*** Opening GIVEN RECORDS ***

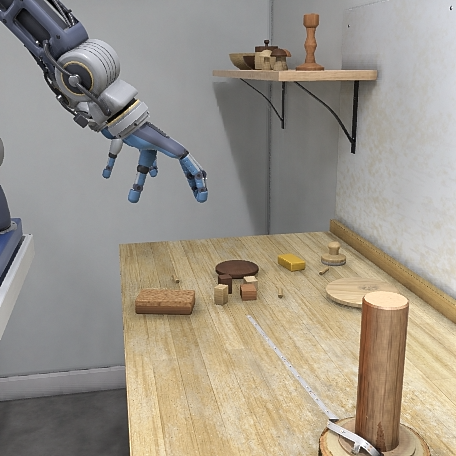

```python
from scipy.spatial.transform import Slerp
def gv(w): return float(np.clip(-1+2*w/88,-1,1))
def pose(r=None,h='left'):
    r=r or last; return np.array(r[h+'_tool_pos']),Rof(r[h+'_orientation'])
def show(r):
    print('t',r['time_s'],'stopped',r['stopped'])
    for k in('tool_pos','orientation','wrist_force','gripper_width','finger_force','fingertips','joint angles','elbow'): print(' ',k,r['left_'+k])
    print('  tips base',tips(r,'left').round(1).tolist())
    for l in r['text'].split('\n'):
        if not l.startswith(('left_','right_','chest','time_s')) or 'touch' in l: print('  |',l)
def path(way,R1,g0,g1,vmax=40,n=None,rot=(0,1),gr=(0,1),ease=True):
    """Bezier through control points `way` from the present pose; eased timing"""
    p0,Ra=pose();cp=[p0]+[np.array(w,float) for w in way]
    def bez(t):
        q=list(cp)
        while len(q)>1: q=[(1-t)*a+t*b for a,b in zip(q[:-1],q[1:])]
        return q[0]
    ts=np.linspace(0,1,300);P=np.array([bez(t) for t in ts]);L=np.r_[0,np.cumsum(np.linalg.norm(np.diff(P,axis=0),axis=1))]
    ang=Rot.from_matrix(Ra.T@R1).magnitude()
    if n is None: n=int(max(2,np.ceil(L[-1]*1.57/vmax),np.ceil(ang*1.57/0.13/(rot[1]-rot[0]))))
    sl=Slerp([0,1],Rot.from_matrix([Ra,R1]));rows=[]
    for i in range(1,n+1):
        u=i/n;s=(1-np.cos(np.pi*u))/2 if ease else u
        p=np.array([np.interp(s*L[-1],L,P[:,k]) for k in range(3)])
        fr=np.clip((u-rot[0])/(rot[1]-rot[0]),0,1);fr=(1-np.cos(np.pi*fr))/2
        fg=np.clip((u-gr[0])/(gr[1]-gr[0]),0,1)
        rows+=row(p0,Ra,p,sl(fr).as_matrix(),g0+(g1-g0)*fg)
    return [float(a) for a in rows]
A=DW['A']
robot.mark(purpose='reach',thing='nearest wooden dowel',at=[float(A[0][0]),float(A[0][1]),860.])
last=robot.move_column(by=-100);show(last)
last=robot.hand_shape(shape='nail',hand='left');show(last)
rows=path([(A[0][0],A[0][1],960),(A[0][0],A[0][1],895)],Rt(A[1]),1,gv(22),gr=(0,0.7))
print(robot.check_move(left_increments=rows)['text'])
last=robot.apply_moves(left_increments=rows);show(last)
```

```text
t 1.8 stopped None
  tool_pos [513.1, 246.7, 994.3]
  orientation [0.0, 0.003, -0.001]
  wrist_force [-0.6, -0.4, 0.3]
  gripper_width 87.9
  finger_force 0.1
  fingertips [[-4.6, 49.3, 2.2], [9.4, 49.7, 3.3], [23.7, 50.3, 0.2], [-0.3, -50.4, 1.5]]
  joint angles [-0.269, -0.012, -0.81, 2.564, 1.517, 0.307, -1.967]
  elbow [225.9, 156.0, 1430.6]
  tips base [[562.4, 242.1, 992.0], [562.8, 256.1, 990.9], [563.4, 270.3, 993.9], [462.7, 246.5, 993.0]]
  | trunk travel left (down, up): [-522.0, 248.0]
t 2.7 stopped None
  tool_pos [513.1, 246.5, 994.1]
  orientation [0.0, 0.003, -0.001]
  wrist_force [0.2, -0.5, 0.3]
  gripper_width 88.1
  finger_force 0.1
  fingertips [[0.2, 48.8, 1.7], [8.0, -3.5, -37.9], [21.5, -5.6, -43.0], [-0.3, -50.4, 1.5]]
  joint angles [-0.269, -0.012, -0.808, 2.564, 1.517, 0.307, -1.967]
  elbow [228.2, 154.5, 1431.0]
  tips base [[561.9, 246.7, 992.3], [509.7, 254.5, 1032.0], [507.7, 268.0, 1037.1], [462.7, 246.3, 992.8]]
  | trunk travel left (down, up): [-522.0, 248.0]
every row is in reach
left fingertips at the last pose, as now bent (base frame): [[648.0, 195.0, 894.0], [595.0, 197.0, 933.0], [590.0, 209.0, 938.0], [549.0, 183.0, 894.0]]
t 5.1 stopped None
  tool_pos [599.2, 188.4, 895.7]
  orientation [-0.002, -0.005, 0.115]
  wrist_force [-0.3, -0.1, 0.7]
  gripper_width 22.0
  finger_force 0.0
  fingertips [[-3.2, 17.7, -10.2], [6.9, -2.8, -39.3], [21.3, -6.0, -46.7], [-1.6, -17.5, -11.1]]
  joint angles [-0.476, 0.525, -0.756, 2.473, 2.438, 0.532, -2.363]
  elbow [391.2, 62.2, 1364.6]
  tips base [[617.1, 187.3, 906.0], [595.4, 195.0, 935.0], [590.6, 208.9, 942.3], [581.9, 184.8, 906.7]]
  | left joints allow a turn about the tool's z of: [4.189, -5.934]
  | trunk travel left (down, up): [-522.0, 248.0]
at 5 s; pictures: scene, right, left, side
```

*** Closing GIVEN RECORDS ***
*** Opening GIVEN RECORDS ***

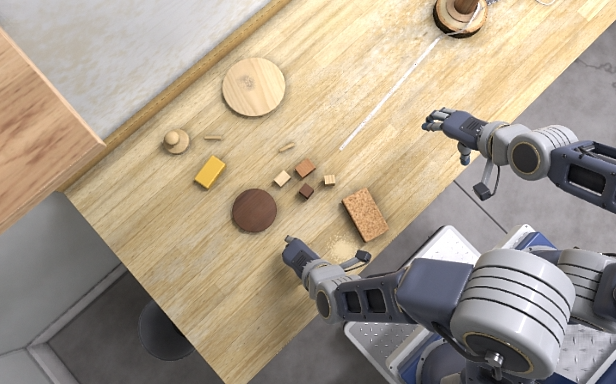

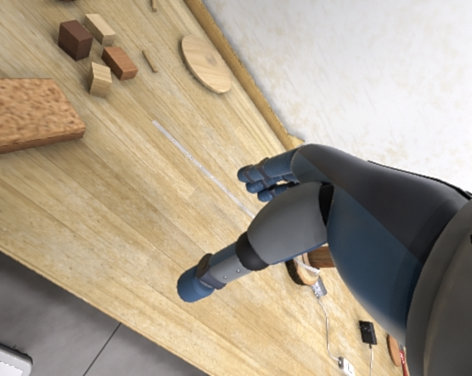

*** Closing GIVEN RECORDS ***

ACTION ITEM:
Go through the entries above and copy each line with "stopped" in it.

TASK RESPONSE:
    print('t',r['time_s'],'stopped',r['stopped'])
t 1.8 stopped None
t 2.7 stopped None
t 5.1 stopped None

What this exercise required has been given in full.